La luz de Birmania
EL viaje en barco por el río birmano Ayeryawady, desde Mandalay hasta Bagán, tiene un encanto especial: el aire del trópico es dulce y fresco, y el alba va desvelando un conjunto de verdes luminosos, de todos los matices, avivados por el rocío y las nubes grises de los monzones. A ambos márgenes del río van despertándose los campos de arroz y de trigo, salpicados de palmeras y de las brillantes cúpulas de las pagodas. A lo largo del día se suceden todas las luces, todos los colores, todos los alientos de la naturaleza. Aunque el viaje dura ocho horas, resulta breve y encantador.
El paisaje de Bagán no parece real. En un ambiente bañado por la luz del ocaso aparece, como bulbos brotados de las entrañas de la tierra, una pléyade de pagodas de color rojizo y oro, en un orden que produce una sensación de armonía y paz. Al lago Inle llegamos de noche ciega. No había farolas ni grillos. El barquero disponía sólo de una linterna que encendía de vez en cuando para dirigirnos al embarcadero. Llovía con cierta intensidad y nos subimos a las barcas inquietos, por la dificultad de orientarse en un lago de 22 kilómetros de largo y 17 de ancho, a la búsqueda de un hotel. Los barqueros se orientan en medio de la tormenta tan sólo con la luz de los relámpagos. Cubiertos con paraguas y protegidos por los chalecos salvavidas, navegamos entre macizos de plantas que no sabemos si nacen del fondo o van flotando a la deriva. A medida que avanzamos, la confianza, y con ella una extraña calma, nos va envolviendo hasta olvidarnos de la lluvia. A nuestra llegada, los empleados nos están esperando. Los birmanos son personas que derrochan ternura y amabilidad.

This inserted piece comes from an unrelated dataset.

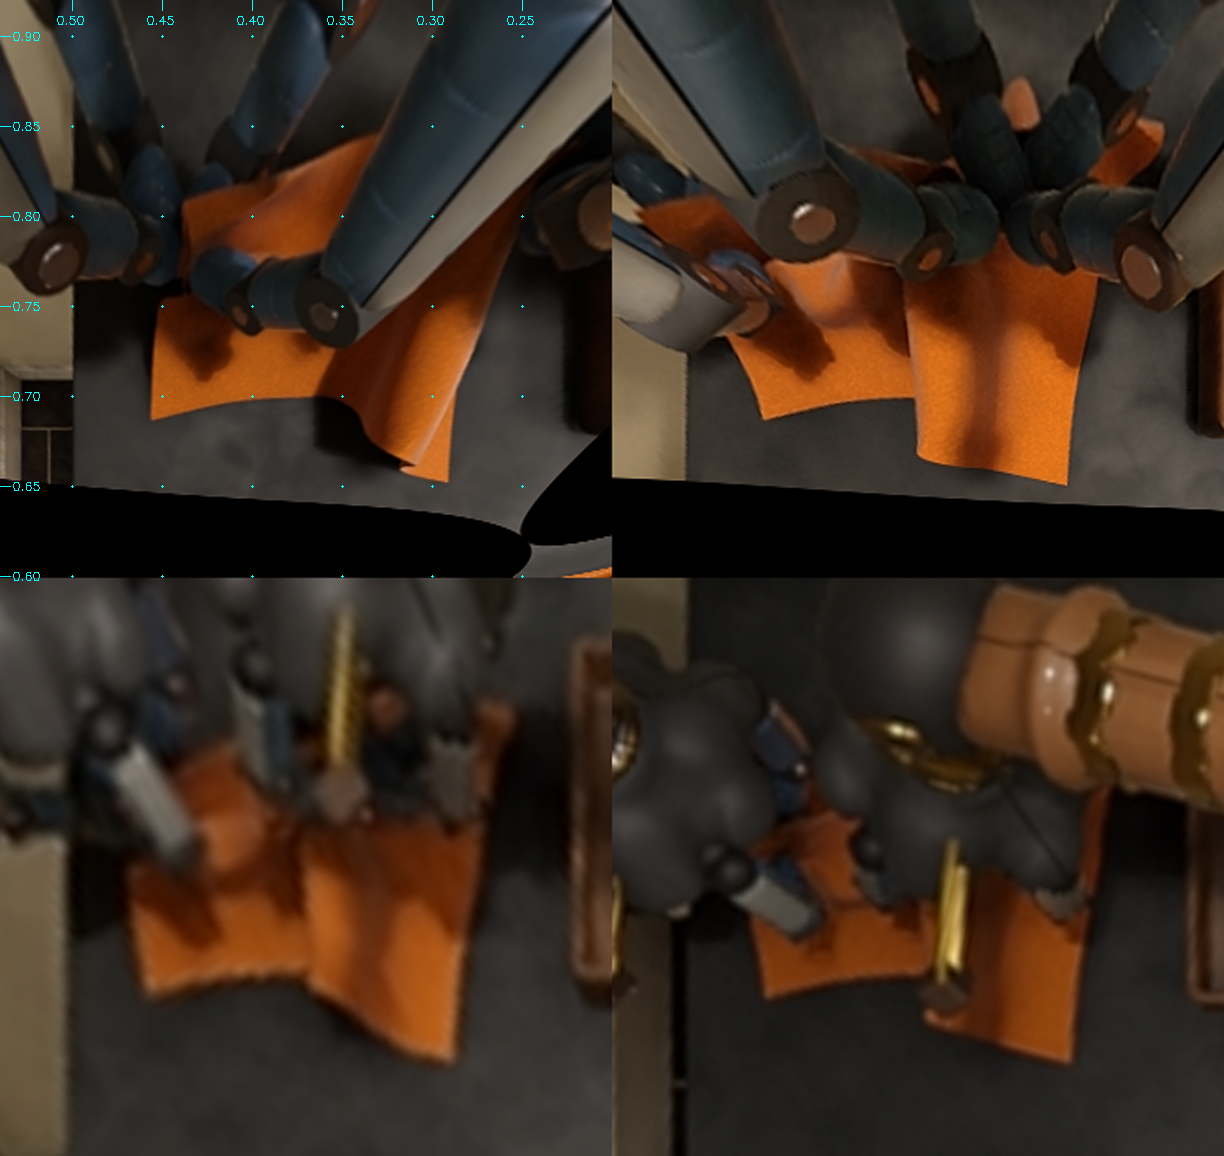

Nos reímos con alivio de la aventura recién terminada. Huele a limo, madera y agua. Los peces saltan continuamente mientras nos dirigen por un puente a nuestras habitaciones de bambú trenzado. El aroma de la cena, carpa rellena de ajonjolí, se mezcla con el perfume de las imprescindibles lociones antimosquitos. Pero todo sabe a frutas del paraíso. Camas con mosquiteros y suave balanceo del suelo, asentado sobre palafitos, mientras dormimos.
Por la mañana, los pescadores lanzan las nasas desde sus barcas y los campesinos plantan tomateras en jardines flotantes. El aire del trópico de Cáncer de esa mañana nos devuelve a la inocencia de los interminables veranos, cuando, para viajar por el golfo de Bengala y por el mar de Andamán, bastaba con navegar, cabalgar o bucear en las páginas de Salgari, Verne o Conrad.